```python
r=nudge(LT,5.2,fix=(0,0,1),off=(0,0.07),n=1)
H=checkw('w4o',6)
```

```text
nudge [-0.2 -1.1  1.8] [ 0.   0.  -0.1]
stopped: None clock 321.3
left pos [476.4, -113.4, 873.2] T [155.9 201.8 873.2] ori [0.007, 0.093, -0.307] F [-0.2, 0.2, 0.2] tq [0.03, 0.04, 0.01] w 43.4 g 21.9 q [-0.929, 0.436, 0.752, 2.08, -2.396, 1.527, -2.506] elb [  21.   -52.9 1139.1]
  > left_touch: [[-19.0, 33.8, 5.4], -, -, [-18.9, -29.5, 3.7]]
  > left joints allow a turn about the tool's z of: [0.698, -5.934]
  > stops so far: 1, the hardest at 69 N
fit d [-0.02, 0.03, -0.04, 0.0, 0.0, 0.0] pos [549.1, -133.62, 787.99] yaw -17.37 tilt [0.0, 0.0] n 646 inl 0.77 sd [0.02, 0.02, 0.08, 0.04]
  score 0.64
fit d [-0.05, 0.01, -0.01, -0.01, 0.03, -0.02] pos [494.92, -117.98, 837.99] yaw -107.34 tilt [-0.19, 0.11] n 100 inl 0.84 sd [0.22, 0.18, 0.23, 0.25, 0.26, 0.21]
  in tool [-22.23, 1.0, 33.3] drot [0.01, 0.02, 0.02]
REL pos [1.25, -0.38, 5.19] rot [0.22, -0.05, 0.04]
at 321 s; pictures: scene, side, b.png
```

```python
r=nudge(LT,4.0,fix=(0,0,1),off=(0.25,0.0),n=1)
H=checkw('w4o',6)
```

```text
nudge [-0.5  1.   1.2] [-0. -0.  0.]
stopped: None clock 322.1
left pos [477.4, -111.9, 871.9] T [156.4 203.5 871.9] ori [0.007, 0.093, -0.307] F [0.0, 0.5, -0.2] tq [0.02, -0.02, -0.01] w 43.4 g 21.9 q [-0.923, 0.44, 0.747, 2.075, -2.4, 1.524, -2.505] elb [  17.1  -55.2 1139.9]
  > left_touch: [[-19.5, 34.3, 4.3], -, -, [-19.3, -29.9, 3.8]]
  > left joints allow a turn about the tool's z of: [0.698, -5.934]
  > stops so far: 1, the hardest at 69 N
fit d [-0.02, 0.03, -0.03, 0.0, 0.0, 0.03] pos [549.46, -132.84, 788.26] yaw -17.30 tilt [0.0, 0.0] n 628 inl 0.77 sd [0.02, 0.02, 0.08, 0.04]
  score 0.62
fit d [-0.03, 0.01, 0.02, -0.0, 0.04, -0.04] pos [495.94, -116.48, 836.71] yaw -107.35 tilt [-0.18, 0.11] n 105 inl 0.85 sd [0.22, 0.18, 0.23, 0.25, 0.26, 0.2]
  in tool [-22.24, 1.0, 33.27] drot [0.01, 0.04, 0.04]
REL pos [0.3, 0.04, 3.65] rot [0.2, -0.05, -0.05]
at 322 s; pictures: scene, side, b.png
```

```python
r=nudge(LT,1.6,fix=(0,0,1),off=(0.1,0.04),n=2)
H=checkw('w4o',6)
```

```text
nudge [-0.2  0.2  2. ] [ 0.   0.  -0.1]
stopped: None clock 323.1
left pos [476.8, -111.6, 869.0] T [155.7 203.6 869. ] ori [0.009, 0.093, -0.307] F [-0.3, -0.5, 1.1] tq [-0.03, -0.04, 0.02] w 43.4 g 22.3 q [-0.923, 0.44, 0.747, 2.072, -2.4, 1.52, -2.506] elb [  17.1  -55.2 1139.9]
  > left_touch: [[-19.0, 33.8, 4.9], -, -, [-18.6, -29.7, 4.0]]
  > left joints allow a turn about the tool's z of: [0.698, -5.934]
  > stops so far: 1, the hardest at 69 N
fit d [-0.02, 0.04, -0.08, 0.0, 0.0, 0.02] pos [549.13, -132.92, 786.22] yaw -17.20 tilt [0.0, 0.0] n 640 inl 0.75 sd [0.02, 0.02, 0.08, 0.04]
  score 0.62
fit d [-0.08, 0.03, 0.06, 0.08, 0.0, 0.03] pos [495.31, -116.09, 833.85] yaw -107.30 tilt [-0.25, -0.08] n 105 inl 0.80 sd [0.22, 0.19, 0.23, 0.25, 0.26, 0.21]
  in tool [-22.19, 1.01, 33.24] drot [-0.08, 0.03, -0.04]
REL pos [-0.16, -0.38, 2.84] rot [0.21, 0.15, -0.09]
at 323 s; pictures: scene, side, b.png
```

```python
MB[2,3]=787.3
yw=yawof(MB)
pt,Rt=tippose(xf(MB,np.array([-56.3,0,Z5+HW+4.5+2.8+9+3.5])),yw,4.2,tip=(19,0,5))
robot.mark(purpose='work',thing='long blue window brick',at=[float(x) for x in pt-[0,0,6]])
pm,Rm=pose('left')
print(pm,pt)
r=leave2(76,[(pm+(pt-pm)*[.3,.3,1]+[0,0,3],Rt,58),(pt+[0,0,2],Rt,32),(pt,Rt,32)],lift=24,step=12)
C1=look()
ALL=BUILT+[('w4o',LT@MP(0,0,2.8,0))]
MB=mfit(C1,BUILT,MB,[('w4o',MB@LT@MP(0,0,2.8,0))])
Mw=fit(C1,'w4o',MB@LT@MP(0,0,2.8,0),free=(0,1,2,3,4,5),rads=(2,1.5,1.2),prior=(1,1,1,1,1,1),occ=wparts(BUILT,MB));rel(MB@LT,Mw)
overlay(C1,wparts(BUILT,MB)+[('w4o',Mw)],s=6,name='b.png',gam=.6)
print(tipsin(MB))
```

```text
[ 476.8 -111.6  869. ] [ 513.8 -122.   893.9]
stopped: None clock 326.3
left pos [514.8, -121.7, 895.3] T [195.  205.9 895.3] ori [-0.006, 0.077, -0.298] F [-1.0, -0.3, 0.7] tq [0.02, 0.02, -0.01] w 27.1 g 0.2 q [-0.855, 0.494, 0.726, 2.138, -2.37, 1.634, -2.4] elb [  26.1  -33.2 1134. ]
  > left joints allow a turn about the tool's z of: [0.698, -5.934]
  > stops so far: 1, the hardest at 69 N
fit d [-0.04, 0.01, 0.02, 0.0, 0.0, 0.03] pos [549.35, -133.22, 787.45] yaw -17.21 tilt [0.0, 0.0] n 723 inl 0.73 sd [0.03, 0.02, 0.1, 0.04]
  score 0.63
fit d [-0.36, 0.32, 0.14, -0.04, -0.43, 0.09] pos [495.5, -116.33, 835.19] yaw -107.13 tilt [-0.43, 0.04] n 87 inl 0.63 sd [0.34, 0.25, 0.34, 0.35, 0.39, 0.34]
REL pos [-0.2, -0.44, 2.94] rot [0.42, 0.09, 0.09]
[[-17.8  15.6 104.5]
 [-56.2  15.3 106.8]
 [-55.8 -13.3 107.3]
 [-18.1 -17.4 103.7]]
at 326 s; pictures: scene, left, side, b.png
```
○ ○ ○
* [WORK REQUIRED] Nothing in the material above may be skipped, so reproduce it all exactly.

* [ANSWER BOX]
```python
r=nudge(LT,5.2,fix=(0,0,1),off=(0,0.07),n=1)
H=checkw('w4o',6)
```

```text
nudge [-0.2 -1.1  1.8] [ 0.   0.  -0.1]
stopped: None clock 321.3
left pos [476.4, -113.4, 873.2] T [155.9 201.8 873.2] ori [0.007, 0.093, -0.307] F [-0.2, 0.2, 0.2] tq [0.03, 0.04, 0.01] w 43.4 g 21.9 q [-0.929, 0.436, 0.752, 2.08, -2.396, 1.527, -2.506] elb [  21.   -52.9 1139.1]
  > left_touch: [[-19.0, 33.8, 5.4], -, -, [-18.9, -29.5, 3.7]]
  > left joints allow a turn about the tool's z of: [0.698, -5.934]
  > stops so far: 1, the hardest at 69 N
fit d [-0.02, 0.03, -0.04, 0.0, 0.0, 0.0] pos [549.1, -133.62, 787.99] yaw -17.37 tilt [0.0, 0.0] n 646 inl 0.77 sd [0.02, 0.02, 0.08, 0.04]
  score 0.64
fit d [-0.05, 0.01, -0.01, -0.01, 0.03, -0.02] pos [494.92, -117.98, 837.99] yaw -107.34 tilt [-0.19, 0.11] n 100 inl 0.84 sd [0.22, 0.18, 0.23, 0.25, 0.26, 0.21]
  in tool [-22.23, 1.0, 33.3] drot [0.01, 0.02, 0.02]
REL pos [1.25, -0.38, 5.19] rot [0.22, -0.05, 0.04]
at 321 s; pictures: scene, side, b.png
```

```python
r=nudge(LT,4.0,fix=(0,0,1),off=(0.25,0.0),n=1)
H=checkw('w4o',6)
```

```text
nudge [-0.5  1.   1.2] [-0. -0.  0.]
stopped: None clock 322.1
left pos [477.4, -111.9, 871.9] T [156.4 203.5 871.9] ori [0.007, 0.093, -0.307] F [0.0, 0.5, -0.2] tq [0.02, -0.02, -0.01] w 43.4 g 21.9 q [-0.923, 0.44, 0.747, 2.075, -2.4, 1.524, -2.505] elb [  17.1  -55.2 1139.9]
  > left_touch: [[-19.5, 34.3, 4.3], -, -, [-19.3, -29.9, 3.8]]
  > left joints allow a turn about the tool's z of: [0.698, -5.934]
  > stops so far: 1, the hardest at 69 N
fit d [-0.02, 0.03, -0.03, 0.0, 0.0, 0.03] pos [549.46, -132.84, 788.26] yaw -17.30 tilt [0.0, 0.0] n 628 inl 0.77 sd [0.02, 0.02, 0.08, 0.04]
  score 0.62
fit d [-0.03, 0.01, 0.02, -0.0, 0.04, -0.04] pos [495.94, -116.48, 836.71] yaw -107.35 tilt [-0.18, 0.11] n 105 inl 0.85 sd [0.22, 0.18, 0.23, 0.25, 0.26, 0.2]
  in tool [-22.24, 1.0, 33.27] drot [0.01, 0.04, 0.04]
REL pos [0.3, 0.04, 3.65] rot [0.2, -0.05, -0.05]
at 322 s; pictures: scene, side, b.png
```

```python
r=nudge(LT,1.6,fix=(0,0,1),off=(0.1,0.04),n=2)
H=checkw('w4o',6)
```

```text
nudge [-0.2  0.2  2. ] [ 0.   0.  -0.1]
stopped: None clock 323.1
left pos [476.8, -111.6, 869.0] T [155.7 203.6 869. ] ori [0.009, 0.093, -0.307] F [-0.3, -0.5, 1.1] tq [-0.03, -0.04, 0.02] w 43.4 g 22.3 q [-0.923, 0.44, 0.747, 2.072, -2.4, 1.52, -2.506] elb [  17.1  -55.2 1139.9]
  > left_touch: [[-19.0, 33.8, 4.9], -, -, [-18.6, -29.7, 4.0]]
  > left joints allow a turn about the tool's z of: [0.698, -5.934]
  > stops so far: 1, the hardest at 69 N
fit d [-0.02, 0.04, -0.08, 0.0, 0.0, 0.02] pos [549.13, -132.92, 786.22] yaw -17.20 tilt [0.0, 0.0] n 640 inl 0.75 sd [0.02, 0.02, 0.08, 0.04]
  score 0.62
fit d [-0.08, 0.03, 0.06, 0.08, 0.0, 0.03] pos [495.31, -116.09, 833.85] yaw -107.30 tilt [-0.25, -0.08] n 105 inl 0.80 sd [0.22, 0.19, 0.23, 0.25, 0.26, 0.21]
  in tool [-22.19, 1.01, 33.24] drot [-0.08, 0.03, -0.04]
REL pos [-0.16, -0.38, 2.84] rot [0.21, 0.15, -0.09]
at 323 s; pictures: scene, side, b.png
```

```python
MB[2,3]=787.3
yw=yawof(MB)
pt,Rt=tippose(xf(MB,np.array([-56.3,0,Z5+HW+4.5+2.8+9+3.5])),yw,4.2,tip=(19,0,5))
robot.mark(purpose='work',thing='long blue window brick',at=[float(x) for x in pt-[0,0,6]])
pm,Rm=pose('left')
print(pm,pt)
r=leave2(76,[(pm+(pt-pm)*[.3,.3,1]+[0,0,3],Rt,58),(pt+[0,0,2],Rt,32),(pt,Rt,32)],lift=24,step=12)
C1=look()
ALL=BUILT+[('w4o',LT@MP(0,0,2.8,0))]
MB=mfit(C1,BUILT,MB,[('w4o',MB@LT@MP(0,0,2.8,0))])
Mw=fit(C1,'w4o',MB@LT@MP(0,0,2.8,0),free=(0,1,2,3,4,5),rads=(2,1.5,1.2),prior=(1,1,1,1,1,1),occ=wparts(BUILT,MB));rel(MB@LT,Mw)
overlay(C1,wparts(BUILT,MB)+[('w4o',Mw)],s=6,name='b.png',gam=.6)
print(tipsin(MB))
```

```text
[ 476.8 -111.6  869. ] [ 513.8 -122.   893.9]
stopped: None clock 326.3
left pos [514.8, -121.7, 895.3] T [195.  205.9 895.3] ori [-0.006, 0.077, -0.298] F [-1.0, -0.3, 0.7] tq [0.02, 0.02, -0.01] w 27.1 g 0.2 q [-0.855, 0.494, 0.726, 2.138, -2.37, 1.634, -2.4] elb [  26.1  -33.2 1134. ]
  > left joints allow a turn about the tool's z of: [0.698, -5.934]
  > stops so far: 1, the hardest at 69 N
fit d [-0.04, 0.01, 0.02, 0.0, 0.0, 0.03] pos [549.35, -133.22, 787.45] yaw -17.21 tilt [0.0, 0.0] n 723 inl 0.73 sd [0.03, 0.02, 0.1, 0.04]
  score 0.63
fit d [-0.36, 0.32, 0.14, -0.04, -0.43, 0.09] pos [495.5, -116.33, 835.19] yaw -107.13 tilt [-0.43, 0.04] n 87 inl 0.63 sd [0.34, 0.25, 0.34, 0.35, 0.39, 0.34]
REL pos [-0.2, -0.44, 2.94] rot [0.42, 0.09, 0.09]
[[-17.8  15.6 104.5]
 [-56.2  15.3 106.8]
 [-55.8 -13.3 107.3]
 [-18.1 -17.4 103.7]]
at 326 s; pictures: scene, left, side, b.png
```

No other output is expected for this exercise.